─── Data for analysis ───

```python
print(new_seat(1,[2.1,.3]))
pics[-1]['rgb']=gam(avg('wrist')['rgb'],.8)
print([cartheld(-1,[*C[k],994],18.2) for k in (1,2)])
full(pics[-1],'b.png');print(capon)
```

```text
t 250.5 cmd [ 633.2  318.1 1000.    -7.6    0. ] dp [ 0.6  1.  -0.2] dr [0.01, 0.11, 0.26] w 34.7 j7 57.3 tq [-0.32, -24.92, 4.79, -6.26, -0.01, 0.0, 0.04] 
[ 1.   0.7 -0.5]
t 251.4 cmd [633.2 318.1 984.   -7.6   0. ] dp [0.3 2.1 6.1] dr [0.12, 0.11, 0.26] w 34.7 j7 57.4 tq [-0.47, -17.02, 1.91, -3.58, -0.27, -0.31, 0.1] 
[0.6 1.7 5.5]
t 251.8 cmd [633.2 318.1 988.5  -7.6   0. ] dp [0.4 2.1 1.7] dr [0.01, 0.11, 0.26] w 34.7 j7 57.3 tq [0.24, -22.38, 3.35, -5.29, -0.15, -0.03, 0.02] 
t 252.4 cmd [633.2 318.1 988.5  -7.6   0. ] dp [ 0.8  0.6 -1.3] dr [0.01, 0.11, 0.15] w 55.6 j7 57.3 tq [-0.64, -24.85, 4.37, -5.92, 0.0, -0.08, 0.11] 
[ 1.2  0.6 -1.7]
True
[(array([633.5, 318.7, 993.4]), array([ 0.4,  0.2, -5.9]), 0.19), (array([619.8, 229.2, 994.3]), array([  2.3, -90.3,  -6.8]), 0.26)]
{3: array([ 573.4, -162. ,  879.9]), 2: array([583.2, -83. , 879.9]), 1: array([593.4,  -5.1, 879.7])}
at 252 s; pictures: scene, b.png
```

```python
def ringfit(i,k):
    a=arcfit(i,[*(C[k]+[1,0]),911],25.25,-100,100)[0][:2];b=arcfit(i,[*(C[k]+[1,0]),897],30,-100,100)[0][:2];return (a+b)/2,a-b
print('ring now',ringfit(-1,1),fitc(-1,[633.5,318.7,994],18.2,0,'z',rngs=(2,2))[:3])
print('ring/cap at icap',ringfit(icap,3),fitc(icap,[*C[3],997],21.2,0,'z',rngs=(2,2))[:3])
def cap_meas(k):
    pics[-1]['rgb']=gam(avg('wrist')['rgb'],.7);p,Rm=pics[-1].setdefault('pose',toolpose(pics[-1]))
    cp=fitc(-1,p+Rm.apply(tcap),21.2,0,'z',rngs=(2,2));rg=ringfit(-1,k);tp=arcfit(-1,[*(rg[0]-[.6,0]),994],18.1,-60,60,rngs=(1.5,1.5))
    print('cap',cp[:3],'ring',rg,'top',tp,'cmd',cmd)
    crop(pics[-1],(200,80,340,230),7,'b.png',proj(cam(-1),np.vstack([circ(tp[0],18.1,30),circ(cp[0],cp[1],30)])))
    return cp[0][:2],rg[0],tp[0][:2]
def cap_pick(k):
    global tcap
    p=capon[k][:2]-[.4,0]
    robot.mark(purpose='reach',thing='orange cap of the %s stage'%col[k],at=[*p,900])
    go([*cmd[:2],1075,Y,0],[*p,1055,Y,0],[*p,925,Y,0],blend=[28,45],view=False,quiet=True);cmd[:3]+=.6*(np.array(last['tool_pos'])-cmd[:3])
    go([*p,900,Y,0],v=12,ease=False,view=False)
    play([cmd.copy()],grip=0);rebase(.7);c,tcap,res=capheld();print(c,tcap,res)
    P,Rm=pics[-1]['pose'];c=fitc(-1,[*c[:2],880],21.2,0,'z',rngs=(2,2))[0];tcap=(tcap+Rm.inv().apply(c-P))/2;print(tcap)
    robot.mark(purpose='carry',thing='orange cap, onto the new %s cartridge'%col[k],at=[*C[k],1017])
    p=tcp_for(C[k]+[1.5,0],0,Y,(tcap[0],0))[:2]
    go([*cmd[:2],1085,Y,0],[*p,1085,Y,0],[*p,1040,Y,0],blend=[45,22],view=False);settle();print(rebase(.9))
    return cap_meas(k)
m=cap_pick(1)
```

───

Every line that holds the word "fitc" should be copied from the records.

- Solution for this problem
print('ring now',ringfit(-1,1),fitc(-1,[633.5,318.7,994],18.2,0,'z',rngs=(2,2))[:3])
print('ring/cap at icap',ringfit(icap,3),fitc(icap,[*C[3],997],21.2,0,'z',rngs=(2,2))[:3])
    cp=fitc(-1,p+Rm.apply(tcap),21.2,0,'z',rngs=(2,2));rg=ringfit(-1,k);tp=arcfit(-1,[*(rg[0]-[.6,0]),994],18.1,-60,60,rngs=(1.5,1.5))
    P,Rm=pics[-1]['pose'];c=fitc(-1,[*c[:2],880],21.2,0,'z',rngs=(2,2))[0];tcap=(tcap+Rm.inv().apply(c-P))/2;print(tcap)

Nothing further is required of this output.